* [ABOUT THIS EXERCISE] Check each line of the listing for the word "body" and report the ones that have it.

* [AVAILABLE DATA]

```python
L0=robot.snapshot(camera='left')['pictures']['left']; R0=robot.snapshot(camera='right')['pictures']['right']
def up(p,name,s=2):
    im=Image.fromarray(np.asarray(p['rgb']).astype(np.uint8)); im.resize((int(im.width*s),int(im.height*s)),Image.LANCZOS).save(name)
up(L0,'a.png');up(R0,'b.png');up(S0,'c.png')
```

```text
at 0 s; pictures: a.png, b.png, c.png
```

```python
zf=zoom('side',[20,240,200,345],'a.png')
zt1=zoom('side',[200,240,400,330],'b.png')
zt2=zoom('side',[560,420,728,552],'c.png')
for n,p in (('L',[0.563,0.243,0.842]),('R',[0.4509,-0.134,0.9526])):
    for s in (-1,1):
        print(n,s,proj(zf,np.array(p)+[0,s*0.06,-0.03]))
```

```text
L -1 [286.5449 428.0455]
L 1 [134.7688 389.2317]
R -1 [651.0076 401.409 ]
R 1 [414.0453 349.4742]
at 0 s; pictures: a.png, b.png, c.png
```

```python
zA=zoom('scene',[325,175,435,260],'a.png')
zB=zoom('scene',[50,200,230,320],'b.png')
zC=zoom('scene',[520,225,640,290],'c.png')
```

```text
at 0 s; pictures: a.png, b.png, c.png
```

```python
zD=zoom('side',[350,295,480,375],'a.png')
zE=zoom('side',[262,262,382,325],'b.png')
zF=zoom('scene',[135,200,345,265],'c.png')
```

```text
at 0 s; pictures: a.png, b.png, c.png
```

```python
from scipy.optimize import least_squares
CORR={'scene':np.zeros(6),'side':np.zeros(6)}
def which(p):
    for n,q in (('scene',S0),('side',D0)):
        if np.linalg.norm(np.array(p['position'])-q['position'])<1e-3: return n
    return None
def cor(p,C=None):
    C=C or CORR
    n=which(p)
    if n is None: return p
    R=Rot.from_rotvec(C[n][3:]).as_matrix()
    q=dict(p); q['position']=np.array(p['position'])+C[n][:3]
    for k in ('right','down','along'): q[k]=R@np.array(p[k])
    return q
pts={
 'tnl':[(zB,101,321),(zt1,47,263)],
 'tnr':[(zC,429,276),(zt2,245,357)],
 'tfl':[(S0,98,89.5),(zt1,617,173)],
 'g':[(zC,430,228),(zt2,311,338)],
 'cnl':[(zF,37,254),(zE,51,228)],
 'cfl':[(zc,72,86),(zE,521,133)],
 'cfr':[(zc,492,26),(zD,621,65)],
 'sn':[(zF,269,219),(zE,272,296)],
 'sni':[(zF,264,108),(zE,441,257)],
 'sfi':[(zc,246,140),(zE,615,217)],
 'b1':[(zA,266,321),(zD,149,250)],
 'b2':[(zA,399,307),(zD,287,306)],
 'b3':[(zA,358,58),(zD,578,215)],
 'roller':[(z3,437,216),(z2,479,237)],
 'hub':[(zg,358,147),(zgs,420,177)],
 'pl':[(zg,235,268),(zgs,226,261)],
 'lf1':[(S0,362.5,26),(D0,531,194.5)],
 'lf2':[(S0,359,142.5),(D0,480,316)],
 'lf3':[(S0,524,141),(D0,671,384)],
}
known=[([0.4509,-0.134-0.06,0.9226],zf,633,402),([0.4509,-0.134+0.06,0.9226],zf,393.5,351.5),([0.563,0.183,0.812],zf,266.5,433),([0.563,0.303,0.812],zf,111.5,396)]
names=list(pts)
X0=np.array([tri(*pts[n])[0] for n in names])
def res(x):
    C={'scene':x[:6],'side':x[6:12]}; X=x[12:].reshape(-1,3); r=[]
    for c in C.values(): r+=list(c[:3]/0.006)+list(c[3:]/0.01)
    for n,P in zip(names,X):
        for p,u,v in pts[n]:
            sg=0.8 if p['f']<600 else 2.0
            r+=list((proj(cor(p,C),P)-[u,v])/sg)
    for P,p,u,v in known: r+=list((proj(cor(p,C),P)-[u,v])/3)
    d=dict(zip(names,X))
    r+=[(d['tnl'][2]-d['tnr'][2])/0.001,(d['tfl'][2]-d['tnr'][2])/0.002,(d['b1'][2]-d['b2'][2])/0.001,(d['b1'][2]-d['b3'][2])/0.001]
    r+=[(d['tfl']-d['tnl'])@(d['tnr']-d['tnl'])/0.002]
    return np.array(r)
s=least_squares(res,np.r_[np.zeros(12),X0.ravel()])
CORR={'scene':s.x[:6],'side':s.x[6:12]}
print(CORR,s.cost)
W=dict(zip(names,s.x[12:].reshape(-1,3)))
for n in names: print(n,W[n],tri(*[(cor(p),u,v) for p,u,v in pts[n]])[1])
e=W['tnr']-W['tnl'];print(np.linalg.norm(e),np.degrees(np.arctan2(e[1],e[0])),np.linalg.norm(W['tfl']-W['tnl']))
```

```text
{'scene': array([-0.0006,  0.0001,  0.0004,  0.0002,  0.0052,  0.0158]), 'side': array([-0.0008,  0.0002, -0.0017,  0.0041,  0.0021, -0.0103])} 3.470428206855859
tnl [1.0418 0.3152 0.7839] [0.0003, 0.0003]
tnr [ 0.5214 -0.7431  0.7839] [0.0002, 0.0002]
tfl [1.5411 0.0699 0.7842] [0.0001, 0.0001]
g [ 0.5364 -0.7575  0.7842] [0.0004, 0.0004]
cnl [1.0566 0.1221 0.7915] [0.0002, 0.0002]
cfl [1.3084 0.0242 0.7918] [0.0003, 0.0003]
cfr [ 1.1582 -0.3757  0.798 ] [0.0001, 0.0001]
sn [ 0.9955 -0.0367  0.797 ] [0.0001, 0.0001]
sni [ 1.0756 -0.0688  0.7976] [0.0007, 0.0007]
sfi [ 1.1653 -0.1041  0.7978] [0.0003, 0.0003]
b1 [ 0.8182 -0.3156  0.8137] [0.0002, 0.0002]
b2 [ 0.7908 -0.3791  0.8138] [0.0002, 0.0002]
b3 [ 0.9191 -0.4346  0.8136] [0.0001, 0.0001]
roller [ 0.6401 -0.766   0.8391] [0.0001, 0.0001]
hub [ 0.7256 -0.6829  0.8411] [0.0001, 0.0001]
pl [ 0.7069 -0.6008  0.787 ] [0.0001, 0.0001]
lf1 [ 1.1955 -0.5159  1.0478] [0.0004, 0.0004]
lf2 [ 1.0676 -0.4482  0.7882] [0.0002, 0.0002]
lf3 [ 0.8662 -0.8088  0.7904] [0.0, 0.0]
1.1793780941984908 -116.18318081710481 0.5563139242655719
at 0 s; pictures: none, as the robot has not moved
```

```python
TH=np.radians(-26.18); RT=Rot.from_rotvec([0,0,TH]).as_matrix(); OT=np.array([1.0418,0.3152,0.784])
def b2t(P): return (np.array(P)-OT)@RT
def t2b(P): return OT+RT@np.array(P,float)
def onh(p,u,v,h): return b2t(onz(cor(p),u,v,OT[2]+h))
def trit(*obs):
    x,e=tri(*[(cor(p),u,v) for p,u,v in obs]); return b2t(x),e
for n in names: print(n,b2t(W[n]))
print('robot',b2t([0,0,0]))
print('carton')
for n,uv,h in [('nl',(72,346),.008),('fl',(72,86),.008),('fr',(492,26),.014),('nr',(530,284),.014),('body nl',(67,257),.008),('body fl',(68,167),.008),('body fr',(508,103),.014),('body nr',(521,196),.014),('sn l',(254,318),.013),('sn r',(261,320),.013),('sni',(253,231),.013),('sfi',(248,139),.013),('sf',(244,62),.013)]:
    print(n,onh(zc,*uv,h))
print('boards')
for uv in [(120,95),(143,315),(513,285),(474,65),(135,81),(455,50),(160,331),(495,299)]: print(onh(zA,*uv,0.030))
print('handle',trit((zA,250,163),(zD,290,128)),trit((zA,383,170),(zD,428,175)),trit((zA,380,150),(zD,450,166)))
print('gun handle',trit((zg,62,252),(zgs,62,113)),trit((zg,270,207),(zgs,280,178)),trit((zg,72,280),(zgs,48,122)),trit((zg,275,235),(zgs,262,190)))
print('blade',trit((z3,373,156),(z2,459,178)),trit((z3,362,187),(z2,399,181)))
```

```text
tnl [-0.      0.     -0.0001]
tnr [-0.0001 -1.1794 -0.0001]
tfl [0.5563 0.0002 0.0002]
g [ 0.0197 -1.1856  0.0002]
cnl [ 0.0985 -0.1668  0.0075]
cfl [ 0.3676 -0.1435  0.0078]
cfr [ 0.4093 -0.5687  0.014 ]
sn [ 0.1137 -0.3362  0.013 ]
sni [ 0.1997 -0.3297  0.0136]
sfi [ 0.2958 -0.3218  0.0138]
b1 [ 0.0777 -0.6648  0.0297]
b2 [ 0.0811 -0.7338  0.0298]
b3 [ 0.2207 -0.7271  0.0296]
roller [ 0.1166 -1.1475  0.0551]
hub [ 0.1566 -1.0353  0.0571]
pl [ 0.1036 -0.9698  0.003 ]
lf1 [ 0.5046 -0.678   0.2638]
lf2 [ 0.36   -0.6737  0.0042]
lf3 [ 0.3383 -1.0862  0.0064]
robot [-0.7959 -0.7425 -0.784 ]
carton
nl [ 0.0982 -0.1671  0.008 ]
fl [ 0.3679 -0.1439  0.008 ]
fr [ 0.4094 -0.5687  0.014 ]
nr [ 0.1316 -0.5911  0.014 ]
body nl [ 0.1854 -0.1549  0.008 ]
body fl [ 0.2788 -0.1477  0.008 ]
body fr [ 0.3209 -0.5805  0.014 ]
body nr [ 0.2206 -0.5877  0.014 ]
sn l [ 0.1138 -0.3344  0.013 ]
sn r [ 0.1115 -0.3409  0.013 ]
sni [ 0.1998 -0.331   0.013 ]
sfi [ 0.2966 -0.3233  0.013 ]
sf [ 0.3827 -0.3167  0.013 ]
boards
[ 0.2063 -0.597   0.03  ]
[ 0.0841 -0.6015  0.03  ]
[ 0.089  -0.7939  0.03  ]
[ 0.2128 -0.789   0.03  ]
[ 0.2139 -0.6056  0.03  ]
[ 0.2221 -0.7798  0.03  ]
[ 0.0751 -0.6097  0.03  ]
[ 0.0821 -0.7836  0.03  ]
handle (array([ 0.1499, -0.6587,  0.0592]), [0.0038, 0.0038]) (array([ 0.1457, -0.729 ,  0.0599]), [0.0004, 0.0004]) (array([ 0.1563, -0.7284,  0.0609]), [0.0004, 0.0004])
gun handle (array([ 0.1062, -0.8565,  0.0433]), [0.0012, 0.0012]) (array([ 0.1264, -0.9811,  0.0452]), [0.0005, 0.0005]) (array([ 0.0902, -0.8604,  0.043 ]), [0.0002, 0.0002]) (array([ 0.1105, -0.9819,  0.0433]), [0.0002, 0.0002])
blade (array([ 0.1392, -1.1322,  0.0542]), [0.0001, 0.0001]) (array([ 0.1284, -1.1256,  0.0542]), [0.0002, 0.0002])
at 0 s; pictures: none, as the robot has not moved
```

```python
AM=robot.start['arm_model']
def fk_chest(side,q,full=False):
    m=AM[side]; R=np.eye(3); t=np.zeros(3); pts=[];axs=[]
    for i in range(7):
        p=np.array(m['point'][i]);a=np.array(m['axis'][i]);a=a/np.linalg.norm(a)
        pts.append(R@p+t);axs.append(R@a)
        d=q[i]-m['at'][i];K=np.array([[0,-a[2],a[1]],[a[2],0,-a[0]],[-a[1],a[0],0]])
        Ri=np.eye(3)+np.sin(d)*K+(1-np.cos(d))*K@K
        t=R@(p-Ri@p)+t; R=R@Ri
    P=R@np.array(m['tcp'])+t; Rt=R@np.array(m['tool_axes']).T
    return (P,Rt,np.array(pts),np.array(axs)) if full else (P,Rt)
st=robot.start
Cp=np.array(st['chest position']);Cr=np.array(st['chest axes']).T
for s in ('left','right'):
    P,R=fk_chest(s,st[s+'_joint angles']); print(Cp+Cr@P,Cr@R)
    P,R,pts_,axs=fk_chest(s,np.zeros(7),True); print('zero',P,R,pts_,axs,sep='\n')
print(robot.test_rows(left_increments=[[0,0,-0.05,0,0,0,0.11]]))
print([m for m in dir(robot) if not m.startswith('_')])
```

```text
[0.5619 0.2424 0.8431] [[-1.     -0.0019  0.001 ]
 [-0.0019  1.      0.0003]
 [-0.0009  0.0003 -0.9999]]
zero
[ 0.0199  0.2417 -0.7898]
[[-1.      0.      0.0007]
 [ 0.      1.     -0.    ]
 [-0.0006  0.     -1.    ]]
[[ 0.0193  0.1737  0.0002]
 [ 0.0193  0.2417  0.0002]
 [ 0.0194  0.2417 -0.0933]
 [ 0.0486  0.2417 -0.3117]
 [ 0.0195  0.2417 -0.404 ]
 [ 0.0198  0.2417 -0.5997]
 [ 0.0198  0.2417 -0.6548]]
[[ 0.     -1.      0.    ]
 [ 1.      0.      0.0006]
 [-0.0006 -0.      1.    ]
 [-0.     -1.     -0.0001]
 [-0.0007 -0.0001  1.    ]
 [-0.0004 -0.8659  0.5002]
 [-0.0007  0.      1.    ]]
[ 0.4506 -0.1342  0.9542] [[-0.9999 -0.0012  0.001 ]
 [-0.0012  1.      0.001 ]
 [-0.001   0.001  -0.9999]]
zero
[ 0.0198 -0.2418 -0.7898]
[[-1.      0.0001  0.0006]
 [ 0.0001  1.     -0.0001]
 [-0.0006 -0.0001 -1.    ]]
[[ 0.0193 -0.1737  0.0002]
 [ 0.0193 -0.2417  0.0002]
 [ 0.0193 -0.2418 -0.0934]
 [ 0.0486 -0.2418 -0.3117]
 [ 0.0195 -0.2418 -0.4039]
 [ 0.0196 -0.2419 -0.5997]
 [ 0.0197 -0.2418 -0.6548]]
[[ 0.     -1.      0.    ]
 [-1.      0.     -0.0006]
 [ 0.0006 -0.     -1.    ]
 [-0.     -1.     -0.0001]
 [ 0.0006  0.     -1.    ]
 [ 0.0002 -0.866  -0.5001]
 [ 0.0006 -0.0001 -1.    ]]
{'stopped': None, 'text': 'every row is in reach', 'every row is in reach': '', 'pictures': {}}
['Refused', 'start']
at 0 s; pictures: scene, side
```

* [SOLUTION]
for n,uv,h in [('nl',(72,346),.008),('fl',(72,86),.008),('fr',(492,26),.014),('nr',(530,284),.014),('body nl',(67,257),.008),('body fl',(68,167),.008),('body fr',(508,103),.014),('body nr',(521,196),.014),('sn l',(254,318),.013),('sn r',(261,320),.013),('sni',(253,231),.013),('sfi',(248,139),.013),('sf',(244,62),.013)]:
body nl [ 0.1854 -0.1549  0.008 ]
body fl [ 0.2788 -0.1477  0.008 ]
body fr [ 0.3209 -0.5805  0.014 ]
body nr [ 0.2206 -0.5877  0.014 ]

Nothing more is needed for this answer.